Recommended by David Hansen

  • Abridged Theatre History For People Who Have A Cursory Interest* | *(please note we have not verified these facts)
    6 Aug. 2021
    Any play that includes “Danse macabre” is a play that gets me, and this play gets me. A brief discussion on the transitive nature of staged drama by two civilians who try kinda hard to understand that, and I recommend it.
  • "Freakin' Ow"
    5 May. 2021
    I feel this. I’m feeling it right now. Thumbs up.
  • Should Old Acquaintance Be Forgot?
    5 May. 2021
    The best dialogue naturally winds it’s way from an impossible first encounter through to a common understanding. This brief piece is a nice reminder of the potential for that understand, when people listen. There’s hope fir us all!
  • Corrections
    4 May. 2021
    This was painful, and true. My infant son was injured under my care (he’s 16 now, I was teaching him to drive tonight) so I felt the devastating pain of the loss at the center of this piece. It’s a devastating but delicate two-hander about regret and the need to carry forward, and I strongly recommend it.
  • CRACKED
    30 Apr. 2021
    In this short play, this six page monologue, Suilebhan presents a lyric and gentle rumination on the nature of existence, bundled into a small, delicate spheroid. A provocative, promised “demonstration” takes the shape of a sermon, through which the egg represents all things, and no thing. It’s a gorgeous piece of surprising depth, and I highly recommend it.

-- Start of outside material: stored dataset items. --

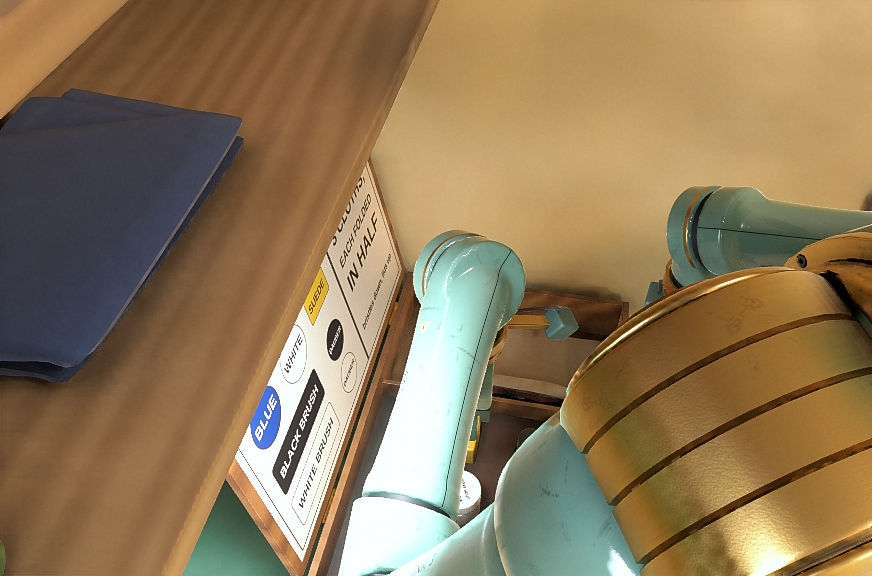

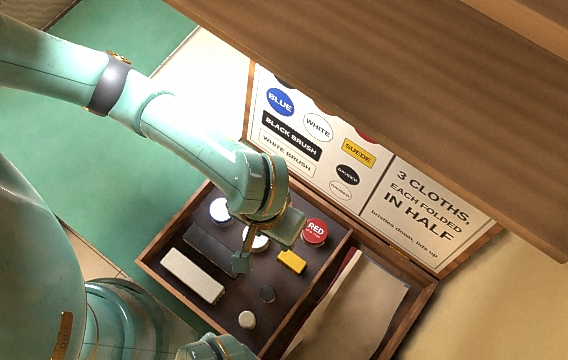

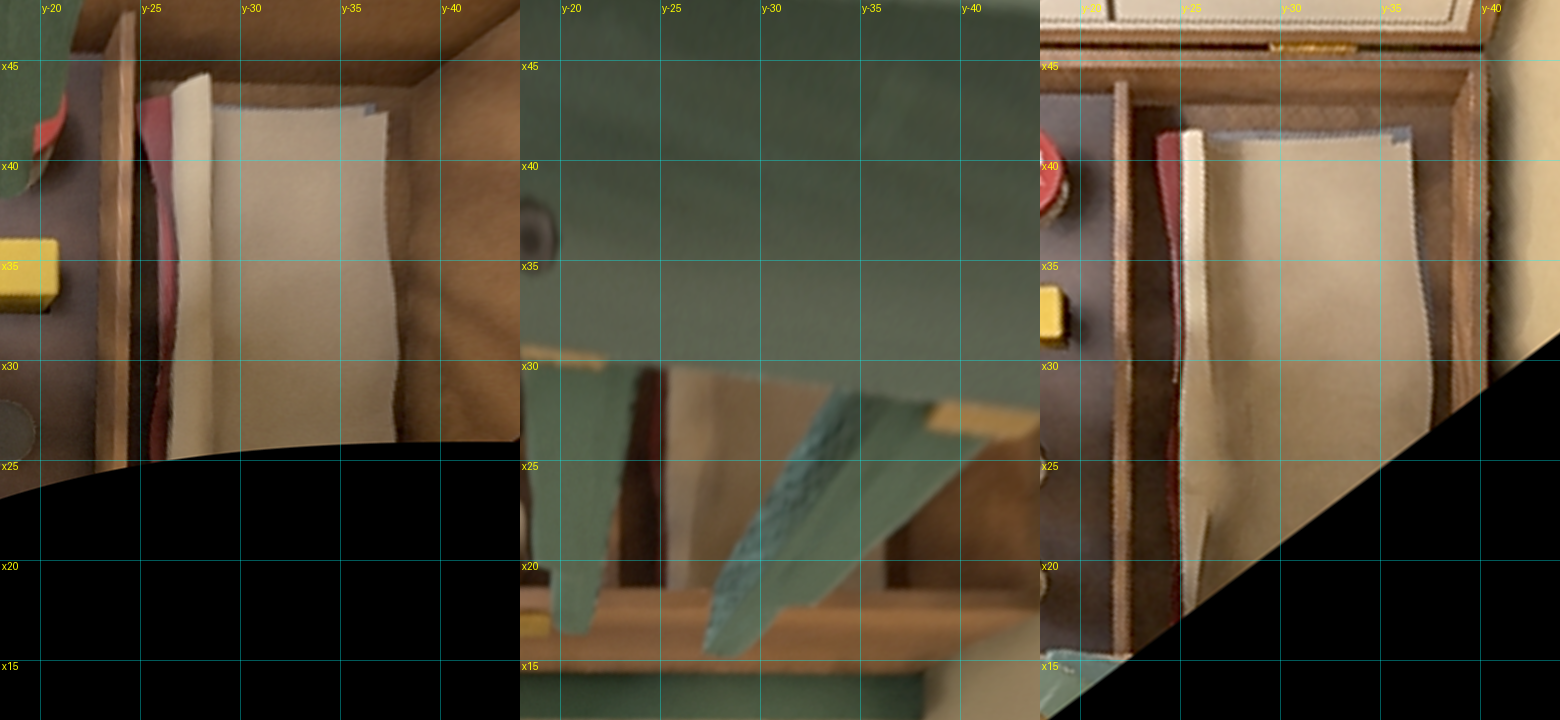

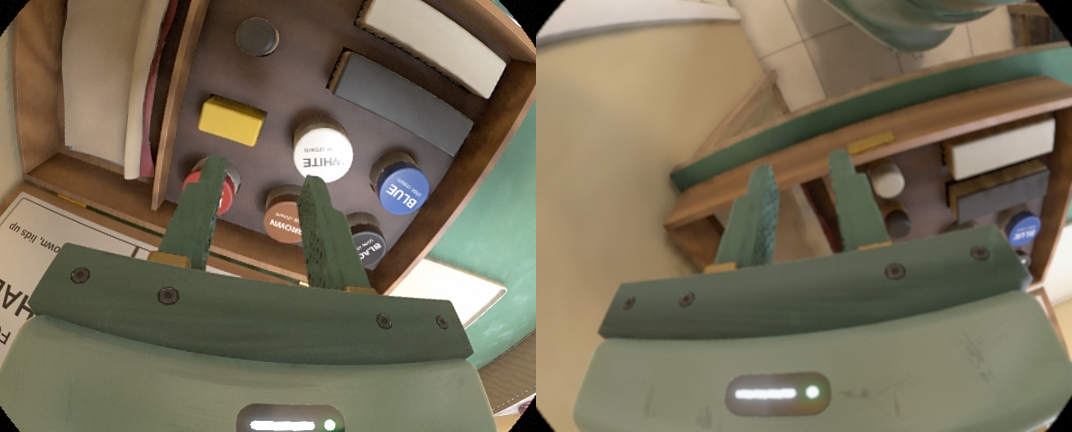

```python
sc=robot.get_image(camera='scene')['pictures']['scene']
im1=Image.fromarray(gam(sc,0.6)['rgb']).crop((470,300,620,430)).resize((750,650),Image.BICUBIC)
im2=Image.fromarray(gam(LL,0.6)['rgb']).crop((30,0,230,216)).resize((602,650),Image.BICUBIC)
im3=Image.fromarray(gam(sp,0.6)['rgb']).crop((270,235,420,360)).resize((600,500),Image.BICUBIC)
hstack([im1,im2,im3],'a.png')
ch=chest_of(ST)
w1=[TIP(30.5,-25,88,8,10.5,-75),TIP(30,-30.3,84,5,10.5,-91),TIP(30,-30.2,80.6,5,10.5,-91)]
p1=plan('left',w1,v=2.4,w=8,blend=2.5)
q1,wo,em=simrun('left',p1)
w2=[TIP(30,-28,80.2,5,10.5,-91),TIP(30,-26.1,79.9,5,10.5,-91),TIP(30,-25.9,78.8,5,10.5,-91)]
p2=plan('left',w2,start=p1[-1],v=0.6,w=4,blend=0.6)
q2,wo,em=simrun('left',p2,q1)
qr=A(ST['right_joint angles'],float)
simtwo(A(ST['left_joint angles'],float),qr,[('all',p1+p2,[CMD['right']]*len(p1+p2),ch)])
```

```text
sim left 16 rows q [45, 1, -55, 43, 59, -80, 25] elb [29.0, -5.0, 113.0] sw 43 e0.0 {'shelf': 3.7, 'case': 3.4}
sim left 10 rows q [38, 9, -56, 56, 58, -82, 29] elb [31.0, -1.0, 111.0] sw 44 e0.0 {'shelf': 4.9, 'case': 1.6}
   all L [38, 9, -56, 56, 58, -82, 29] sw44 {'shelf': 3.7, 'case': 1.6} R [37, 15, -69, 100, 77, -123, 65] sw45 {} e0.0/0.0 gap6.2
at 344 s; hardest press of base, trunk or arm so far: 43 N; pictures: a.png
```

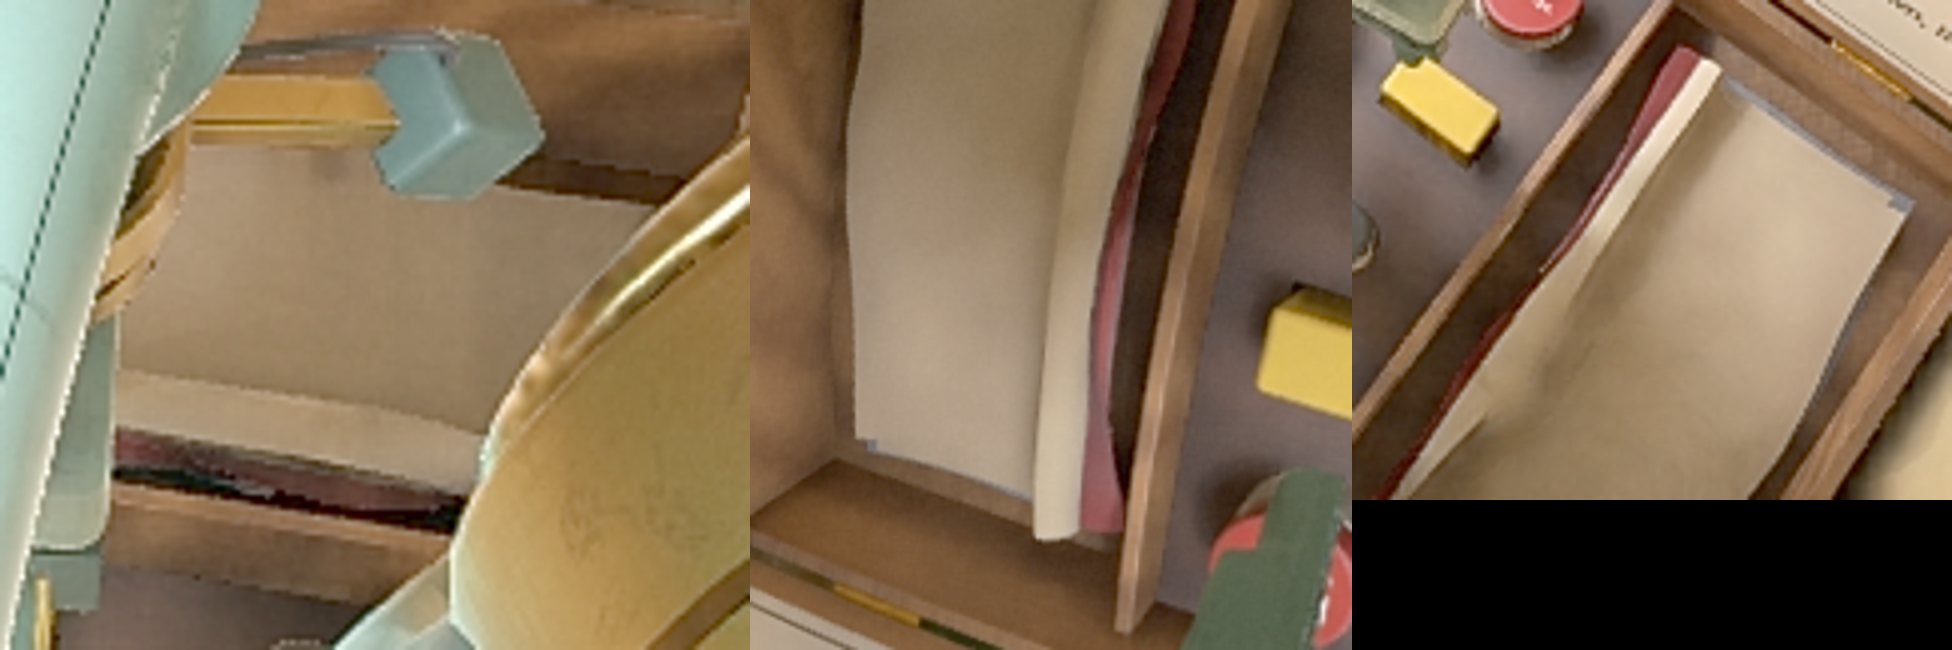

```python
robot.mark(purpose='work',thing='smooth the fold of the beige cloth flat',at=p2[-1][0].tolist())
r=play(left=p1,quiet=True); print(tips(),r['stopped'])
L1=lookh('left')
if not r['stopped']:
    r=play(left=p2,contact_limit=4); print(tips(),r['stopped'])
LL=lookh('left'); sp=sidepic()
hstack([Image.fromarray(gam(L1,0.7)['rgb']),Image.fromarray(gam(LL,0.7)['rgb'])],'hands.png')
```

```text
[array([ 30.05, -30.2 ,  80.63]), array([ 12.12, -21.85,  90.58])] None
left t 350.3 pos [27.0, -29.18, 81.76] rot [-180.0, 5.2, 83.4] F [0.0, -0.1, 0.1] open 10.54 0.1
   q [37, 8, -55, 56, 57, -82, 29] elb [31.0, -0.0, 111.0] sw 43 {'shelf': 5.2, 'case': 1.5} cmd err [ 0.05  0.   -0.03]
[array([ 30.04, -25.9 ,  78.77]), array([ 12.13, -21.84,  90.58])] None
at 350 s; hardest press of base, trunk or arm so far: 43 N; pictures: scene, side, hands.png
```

  • Alien Motel 29: The Secret Outtakes of the Ebony Lady Macbeth
    29 Apr. 2021
    Alexander’s script takes its inspiration from “the Scottish play” reinterpreting it as a cross-generational Afrofuturist fever dream, in which Top Dollar and Lady Lava aspire to dominance in a poetic fantasy replete with vengeful ghosts, mysterious strangers and sex robots. It's a trip, it's got a funky beat, and I can bug out to it. Highly recommended!
  • Fremont Junior High Is NOT Doing Oklahoma!
    29 Apr. 2021
    (A) Do we produce a problematic yet popular American musical featuring a diverse cast, which may serve to undermine the worser aspects of the work and provide visibility and advantage to BIPOC these performers or (B) create a new, so-called divised play reflecting Gen Z anxiety and concerns which may not actually be good and no one’s going to want to see but at least it’s not fucking Oklahoma? This play is so funny, even Thomson’s stage directions are hilarious. Highly recommended!
  • What Was Lost
    28 Apr. 2021
    McCasland has created a creation myth, about the original production of "The Glass Menagerie", centered on its ageing star, Laurette Taylor, who originated the role of Amanda Wingfield. It is a story of recovery, poetic in its own fashion, as Taylor presents at AA meetings, her stories of personal struggle rival that of Tom, the narrator of the play she is starring in. Williams plays his part as an alcoholic philosopher who inspired his mother figure into sobriety, for her own sake, but really for his, you know? It's fascinating, hopeful, and I highly recommend it.
  • Clyt; or, The Bathtub Play
    26 Apr. 2021
    The playwright playful anachronrizes the tale, it is then, but also now, with phones and media and humorous, contemporary turns of phrase. But it’s comic relief, which serves to make the tragedy, the drama bearable, not to send it up. The protagonist endures such grief, the absence of her husband, the murder of one child, the dismissive behavior of her other children. It's gorgeous and funny and upsetting and wonderful. Highly recommended!
  • The Two Kids That Blow Shit Up
    25 Apr. 2021
    Max and Diana were united when their parents began sleeping together, and over the next thirty years they manage their folks and themselves, two souls entwined in a need for trust, for having one person that they can entirely count on. And that’s hard. It’s a very touching, soul-bearing work that jumps back and forth in time, from childhood to middle years, and all points in between, creating a tapestry of love and dependence. It’s worth it to have someone.